As described above, according to the exhaust gas purifying apparatus for an internal combustion engine according to the present invention, the main particulate trap disposed at each of the exhaust ports communicating the exhaust collecting section and each cylinder in the engine exhaust system is provided. A communication passage for communicating each exhaust port with at least one other exhaust port on the exhaust upstream side of each main particulate trap, a normally open on-off valve disposed in each communication passage, and a main particulate A normally closed first closing valve capable of closing the engine exhaust system on the exhaust downstream side of the trap, a bypass passage bypassing the first closing valve, and a sub-particulate trap provided in the bypass passage; When closing the valve and increasing the flow rate of exhaust gas flowing into the main particulate trap to discharge the over-collected particulates, the first closing valve The valve is closed, and the particulates discharged from each main particulate trap are collected by the sub-particulate trap provided in the bypass passage, and a sufficient amount of the particulates discharged into the atmosphere is sufficiently collected. Can be reduced.
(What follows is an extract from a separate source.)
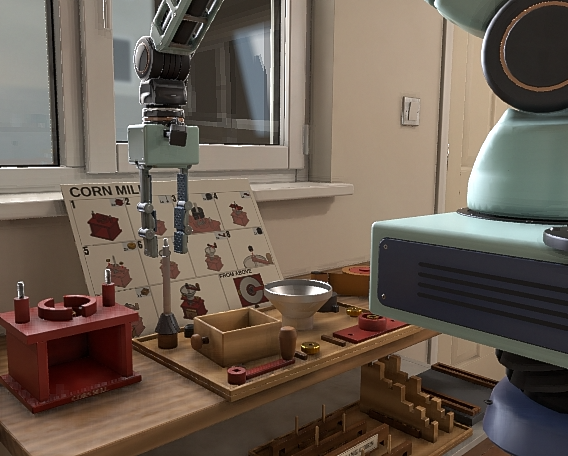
[Brief description of the drawings]

FIG. 1 is a schematic sectional view showing an embodiment of an exhaust gas purification device for an internal combustion engine according to the present invention.
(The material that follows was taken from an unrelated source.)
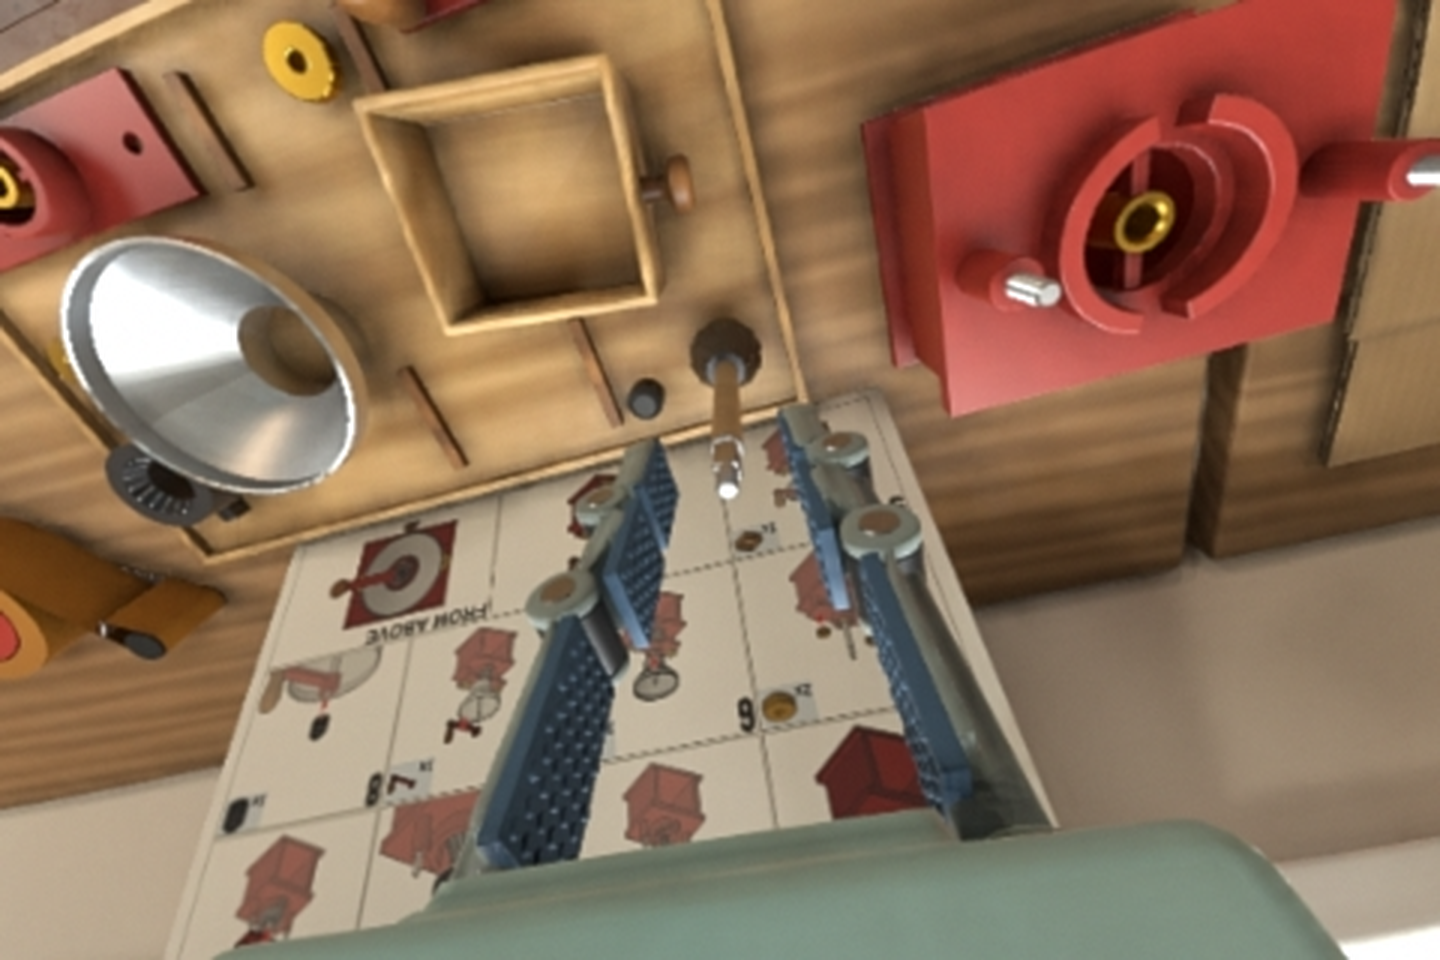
FIG. 2 is a graph showing a flow rate of exhaust gas flowing into a specific particulate trap when an on-off valve is opened.

FIG. 3 is a graph showing a flow rate of exhaust gas flowing into a specific particulate trap when the on-off valve is closed.

[Explanation of symbols]

 2 ... Exhaust collecting part 3 ... Exhaust port 4 ... Main particulate trap 5 ... Exhaust passage 6 ... Communication passage 6a ... On-off valve 7 ... First closing valve 8 ... Bypass passage 9 ... Sub-particulate trap 10 ... Second closing valve

 ────────────────────────────────────────────────── ─── Continued on the front page (72) Inventor Atsushi Tahara 1 Toyota Town, Toyota City, Aichi Prefecture Toyota Motor Corporation F-term (reference) 3G090 AA01 AA04 BA01 BA02 BA04 CA00 CA01 CA04 CB22 CB23 CB24 DA04

Claims (2)

[Claims] 1. A main particulate trap disposed at each exhaust port that communicates between an exhaust collecting portion and each cylinder in an engine exhaust system, and each exhaust port is provided on an exhaust upstream side of each main particulate trap. , A normally open on-off valve arranged in each of the communication paths, and an engine exhaust system can be closed on the exhaust downstream side of each of the main particulate traps. A normally open first shut-off valve,
A bypass passage bypassing the first closing valve, comprising a sub-particulate trap provided in the bypass passage, when closing each on-off valve and discharging particulates from the main particulate trap, An exhaust gas purifying apparatus for an internal combustion engine, wherein the first closing valve is closed. 2. A second closing valve capable of closing the bypass passage is provided upstream of the sub-particulate trap in the bypass passage, and each of the on-off valves is closed to close the main particulate trap. When discharging ash, the second closing valve is closed, and the flow of exhaust gas into the at least one main particulate trap is temporarily suppressed by the first closing valve. 2. The exhaust gas purification device for an internal combustion engine according to claim 1.